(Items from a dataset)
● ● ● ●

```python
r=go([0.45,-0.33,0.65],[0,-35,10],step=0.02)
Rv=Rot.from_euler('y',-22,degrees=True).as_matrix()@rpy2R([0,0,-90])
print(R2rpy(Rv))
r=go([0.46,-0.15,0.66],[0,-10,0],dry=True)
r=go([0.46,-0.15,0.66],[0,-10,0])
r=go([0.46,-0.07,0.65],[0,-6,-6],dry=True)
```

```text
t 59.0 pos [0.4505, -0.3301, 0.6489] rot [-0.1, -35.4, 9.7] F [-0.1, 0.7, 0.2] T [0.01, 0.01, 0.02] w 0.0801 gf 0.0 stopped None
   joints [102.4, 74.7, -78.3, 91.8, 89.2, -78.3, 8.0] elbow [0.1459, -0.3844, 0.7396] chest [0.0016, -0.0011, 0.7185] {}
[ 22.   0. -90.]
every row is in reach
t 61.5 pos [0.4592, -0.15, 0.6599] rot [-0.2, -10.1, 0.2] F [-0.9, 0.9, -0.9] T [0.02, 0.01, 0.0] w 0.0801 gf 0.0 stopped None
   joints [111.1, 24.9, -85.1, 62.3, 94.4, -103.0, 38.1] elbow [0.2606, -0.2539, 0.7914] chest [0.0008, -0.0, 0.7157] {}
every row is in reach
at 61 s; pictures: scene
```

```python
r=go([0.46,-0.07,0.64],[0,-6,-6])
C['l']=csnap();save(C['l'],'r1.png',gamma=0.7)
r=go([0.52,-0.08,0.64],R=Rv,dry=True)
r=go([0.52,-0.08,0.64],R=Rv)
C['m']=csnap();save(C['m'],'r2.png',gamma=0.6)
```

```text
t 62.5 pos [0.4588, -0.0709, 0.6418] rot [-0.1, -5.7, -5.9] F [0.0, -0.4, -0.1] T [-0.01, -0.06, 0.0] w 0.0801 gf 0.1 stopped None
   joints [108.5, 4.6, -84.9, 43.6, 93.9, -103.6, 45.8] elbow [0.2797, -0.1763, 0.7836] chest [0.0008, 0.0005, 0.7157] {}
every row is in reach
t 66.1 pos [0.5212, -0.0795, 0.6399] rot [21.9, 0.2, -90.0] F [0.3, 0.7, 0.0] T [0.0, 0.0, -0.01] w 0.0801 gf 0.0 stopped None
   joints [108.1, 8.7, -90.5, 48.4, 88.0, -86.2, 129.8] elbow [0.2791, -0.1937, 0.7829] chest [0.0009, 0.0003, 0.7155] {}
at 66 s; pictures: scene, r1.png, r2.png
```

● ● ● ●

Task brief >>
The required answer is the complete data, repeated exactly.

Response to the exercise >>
```python
r=go([0.45,-0.33,0.65],[0,-35,10],step=0.02)
Rv=Rot.from_euler('y',-22,degrees=True).as_matrix()@rpy2R([0,0,-90])
print(R2rpy(Rv))
r=go([0.46,-0.15,0.66],[0,-10,0],dry=True)
r=go([0.46,-0.15,0.66],[0,-10,0])
r=go([0.46,-0.07,0.65],[0,-6,-6],dry=True)
```

```text
t 59.0 pos [0.4505, -0.3301, 0.6489] rot [-0.1, -35.4, 9.7] F [-0.1, 0.7, 0.2] T [0.01, 0.01, 0.02] w 0.0801 gf 0.0 stopped None
   joints [102.4, 74.7, -78.3, 91.8, 89.2, -78.3, 8.0] elbow [0.1459, -0.3844, 0.7396] chest [0.0016, -0.0011, 0.7185] {}
[ 22.   0. -90.]
every row is in reach
t 61.5 pos [0.4592, -0.15, 0.6599] rot [-0.2, -10.1, 0.2] F [-0.9, 0.9, -0.9] T [0.02, 0.01, 0.0] w 0.0801 gf 0.0 stopped None
   joints [111.1, 24.9, -85.1, 62.3, 94.4, -103.0, 38.1] elbow [0.2606, -0.2539, 0.7914] chest [0.0008, -0.0, 0.7157] {}
every row is in reach
at 61 s; pictures: scene
```

```python
r=go([0.46,-0.07,0.64],[0,-6,-6])
C['l']=csnap();save(C['l'],'r1.png',gamma=0.7)
r=go([0.52,-0.08,0.64],R=Rv,dry=True)
r=go([0.52,-0.08,0.64],R=Rv)
C['m']=csnap();save(C['m'],'r2.png',gamma=0.6)
```

```text
t 62.5 pos [0.4588, -0.0709, 0.6418] rot [-0.1, -5.7, -5.9] F [0.0, -0.4, -0.1] T [-0.01, -0.06, 0.0] w 0.0801 gf 0.1 stopped None
   joints [108.5, 4.6, -84.9, 43.6, 93.9, -103.6, 45.8] elbow [0.2797, -0.1763, 0.7836] chest [0.0008, 0.0005, 0.7157] {}
every row is in reach
t 66.1 pos [0.5212, -0.0795, 0.6399] rot [21.9, 0.2, -90.0] F [0.3, 0.7, 0.0] T [0.0, 0.0, -0.01] w 0.0801 gf 0.0 stopped None
   joints [108.1, 8.7, -90.5, 48.4, 88.0, -86.2, 129.8] elbow [0.2791, -0.1937, 0.7829] chest [0.0009, 0.0003, 0.7155] {}
at 66 s; pictures: scene, r1.png, r2.png
```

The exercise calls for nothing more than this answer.